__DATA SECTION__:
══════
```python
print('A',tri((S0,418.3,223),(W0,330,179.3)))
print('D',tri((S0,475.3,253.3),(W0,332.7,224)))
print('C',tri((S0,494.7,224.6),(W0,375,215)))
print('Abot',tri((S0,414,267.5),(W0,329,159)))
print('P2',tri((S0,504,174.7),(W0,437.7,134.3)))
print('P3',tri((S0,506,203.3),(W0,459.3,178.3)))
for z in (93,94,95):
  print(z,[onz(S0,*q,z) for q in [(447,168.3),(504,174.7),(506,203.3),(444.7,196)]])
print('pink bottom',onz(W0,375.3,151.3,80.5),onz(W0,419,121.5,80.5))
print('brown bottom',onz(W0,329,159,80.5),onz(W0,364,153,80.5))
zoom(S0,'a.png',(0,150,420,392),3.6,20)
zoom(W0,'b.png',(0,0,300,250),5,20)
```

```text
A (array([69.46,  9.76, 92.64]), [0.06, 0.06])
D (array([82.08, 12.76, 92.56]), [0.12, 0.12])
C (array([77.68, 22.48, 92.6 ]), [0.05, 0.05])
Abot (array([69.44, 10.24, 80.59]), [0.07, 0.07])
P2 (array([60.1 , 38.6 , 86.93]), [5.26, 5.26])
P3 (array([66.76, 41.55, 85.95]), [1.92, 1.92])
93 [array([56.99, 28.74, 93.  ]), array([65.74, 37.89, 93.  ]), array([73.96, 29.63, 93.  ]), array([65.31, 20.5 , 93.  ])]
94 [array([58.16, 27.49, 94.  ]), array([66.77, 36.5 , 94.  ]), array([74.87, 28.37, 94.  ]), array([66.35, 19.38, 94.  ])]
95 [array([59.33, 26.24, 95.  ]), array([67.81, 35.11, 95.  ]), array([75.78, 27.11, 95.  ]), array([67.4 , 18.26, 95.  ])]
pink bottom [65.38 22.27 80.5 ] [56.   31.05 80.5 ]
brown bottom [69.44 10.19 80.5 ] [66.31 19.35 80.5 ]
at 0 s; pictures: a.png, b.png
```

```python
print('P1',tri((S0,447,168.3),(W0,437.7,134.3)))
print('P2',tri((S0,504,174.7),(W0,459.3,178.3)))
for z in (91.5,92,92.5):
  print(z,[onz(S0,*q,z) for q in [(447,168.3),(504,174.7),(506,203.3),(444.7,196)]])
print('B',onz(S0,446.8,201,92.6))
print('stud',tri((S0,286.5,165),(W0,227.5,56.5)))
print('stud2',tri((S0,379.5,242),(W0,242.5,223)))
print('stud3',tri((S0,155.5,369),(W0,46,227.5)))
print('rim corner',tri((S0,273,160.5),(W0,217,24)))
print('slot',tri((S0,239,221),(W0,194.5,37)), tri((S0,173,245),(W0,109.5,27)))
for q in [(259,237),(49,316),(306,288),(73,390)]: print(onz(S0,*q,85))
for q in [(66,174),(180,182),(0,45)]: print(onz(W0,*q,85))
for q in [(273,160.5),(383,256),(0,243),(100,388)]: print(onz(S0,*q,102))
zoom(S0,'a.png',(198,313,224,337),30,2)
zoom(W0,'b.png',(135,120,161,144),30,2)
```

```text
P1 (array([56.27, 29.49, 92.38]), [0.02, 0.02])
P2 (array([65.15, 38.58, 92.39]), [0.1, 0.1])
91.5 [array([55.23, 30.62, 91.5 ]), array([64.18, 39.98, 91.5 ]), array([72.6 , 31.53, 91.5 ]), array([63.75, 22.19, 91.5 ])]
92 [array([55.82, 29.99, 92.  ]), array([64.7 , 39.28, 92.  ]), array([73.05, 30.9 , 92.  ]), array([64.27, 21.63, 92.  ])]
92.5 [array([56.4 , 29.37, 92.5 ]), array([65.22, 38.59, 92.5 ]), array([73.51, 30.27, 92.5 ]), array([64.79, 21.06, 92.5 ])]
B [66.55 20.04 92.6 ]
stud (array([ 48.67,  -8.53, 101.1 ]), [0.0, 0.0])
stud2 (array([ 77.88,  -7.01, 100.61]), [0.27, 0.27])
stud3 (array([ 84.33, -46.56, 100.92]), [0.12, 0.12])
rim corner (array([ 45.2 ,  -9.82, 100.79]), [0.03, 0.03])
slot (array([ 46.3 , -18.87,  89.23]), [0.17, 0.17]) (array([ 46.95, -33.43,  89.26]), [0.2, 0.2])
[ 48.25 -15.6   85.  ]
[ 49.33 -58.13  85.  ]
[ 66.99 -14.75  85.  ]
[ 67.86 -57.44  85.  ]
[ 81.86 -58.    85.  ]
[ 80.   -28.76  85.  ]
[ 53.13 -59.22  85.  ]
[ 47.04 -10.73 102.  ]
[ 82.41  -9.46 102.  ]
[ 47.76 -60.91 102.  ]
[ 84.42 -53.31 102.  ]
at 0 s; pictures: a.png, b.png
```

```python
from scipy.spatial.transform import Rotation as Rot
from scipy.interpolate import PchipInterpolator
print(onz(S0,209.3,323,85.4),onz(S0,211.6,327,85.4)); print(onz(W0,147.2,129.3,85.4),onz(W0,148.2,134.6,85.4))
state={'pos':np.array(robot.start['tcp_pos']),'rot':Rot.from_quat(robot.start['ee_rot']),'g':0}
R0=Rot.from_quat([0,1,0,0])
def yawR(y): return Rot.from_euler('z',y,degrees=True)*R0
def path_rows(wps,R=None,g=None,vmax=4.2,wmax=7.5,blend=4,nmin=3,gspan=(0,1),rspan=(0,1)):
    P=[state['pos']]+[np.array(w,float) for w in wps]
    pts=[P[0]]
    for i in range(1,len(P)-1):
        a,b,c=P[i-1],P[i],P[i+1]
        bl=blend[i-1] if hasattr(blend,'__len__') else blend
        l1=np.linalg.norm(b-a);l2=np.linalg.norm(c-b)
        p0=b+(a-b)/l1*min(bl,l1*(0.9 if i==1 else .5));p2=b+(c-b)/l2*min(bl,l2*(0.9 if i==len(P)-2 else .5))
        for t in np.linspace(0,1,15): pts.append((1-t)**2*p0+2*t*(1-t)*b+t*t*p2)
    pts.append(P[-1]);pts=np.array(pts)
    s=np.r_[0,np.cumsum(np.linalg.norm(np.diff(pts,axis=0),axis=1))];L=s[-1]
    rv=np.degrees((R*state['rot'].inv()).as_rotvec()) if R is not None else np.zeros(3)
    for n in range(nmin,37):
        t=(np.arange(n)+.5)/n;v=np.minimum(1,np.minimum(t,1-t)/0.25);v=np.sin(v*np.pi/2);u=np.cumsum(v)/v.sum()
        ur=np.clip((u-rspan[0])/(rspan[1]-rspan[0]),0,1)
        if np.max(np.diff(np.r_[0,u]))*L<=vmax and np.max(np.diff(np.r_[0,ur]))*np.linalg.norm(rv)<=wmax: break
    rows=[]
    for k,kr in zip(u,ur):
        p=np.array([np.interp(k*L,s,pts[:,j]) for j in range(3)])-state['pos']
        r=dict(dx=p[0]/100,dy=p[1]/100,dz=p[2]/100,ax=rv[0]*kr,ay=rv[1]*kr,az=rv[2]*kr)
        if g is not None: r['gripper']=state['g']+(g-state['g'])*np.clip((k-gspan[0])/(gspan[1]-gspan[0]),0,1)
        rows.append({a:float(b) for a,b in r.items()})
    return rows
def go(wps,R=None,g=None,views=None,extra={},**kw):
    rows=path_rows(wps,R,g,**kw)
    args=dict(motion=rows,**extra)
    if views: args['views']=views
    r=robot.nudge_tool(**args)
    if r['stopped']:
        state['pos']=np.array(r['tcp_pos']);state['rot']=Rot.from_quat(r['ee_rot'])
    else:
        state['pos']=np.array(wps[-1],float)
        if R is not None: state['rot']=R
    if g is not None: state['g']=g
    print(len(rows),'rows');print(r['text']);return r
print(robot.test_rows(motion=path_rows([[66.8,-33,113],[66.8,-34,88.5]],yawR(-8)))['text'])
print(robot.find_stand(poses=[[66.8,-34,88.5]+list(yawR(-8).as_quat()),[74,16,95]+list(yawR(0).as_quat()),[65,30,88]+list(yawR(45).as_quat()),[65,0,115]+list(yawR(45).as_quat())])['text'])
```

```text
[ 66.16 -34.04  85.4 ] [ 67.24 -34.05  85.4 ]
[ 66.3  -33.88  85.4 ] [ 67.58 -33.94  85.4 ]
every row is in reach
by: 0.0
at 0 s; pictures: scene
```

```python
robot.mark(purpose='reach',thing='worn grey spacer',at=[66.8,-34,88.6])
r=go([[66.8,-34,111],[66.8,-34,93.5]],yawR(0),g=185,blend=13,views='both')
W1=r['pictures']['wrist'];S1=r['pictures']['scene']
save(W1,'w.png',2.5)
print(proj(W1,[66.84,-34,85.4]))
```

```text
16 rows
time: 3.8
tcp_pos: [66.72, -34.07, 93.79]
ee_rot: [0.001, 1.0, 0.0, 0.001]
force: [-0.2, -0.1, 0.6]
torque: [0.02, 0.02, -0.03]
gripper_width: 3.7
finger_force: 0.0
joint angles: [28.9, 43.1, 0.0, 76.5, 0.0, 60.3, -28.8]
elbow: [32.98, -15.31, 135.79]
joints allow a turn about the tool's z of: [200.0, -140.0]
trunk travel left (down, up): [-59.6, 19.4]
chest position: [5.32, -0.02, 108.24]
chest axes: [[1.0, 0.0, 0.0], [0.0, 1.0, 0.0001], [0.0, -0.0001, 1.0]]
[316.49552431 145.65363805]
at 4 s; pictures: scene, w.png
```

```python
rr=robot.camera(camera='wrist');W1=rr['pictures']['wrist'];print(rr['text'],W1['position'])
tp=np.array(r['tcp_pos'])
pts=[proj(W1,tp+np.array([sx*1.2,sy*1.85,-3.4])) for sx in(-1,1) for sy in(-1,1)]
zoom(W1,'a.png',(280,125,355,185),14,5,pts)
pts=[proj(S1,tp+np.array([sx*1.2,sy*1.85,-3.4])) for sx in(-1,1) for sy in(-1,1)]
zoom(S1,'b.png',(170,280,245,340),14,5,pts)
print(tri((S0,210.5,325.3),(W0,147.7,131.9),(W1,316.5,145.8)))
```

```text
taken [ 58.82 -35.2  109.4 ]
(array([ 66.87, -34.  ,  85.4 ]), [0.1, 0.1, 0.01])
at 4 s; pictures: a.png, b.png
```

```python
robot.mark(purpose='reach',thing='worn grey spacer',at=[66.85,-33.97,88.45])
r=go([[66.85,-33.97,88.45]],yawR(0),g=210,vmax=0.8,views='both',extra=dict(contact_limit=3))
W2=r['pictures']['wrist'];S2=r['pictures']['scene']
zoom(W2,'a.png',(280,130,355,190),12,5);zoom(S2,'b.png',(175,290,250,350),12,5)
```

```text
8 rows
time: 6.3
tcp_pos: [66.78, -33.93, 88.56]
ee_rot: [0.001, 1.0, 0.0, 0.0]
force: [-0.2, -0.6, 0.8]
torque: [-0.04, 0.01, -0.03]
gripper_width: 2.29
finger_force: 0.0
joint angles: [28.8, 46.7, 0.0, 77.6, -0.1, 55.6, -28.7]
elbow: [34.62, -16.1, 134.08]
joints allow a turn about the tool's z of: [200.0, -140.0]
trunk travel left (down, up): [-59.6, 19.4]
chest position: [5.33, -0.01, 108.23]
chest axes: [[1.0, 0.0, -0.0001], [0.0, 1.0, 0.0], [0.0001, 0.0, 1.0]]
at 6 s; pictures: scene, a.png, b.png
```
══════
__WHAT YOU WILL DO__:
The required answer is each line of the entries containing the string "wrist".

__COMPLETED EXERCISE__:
W1=r['pictures']['wrist'];S1=r['pictures']['scene']
rr=robot.camera(camera='wrist');W1=rr['pictures']['wrist'];print(rr['text'],W1['position'])
W2=r['pictures']['wrist'];S2=r['pictures']['scene']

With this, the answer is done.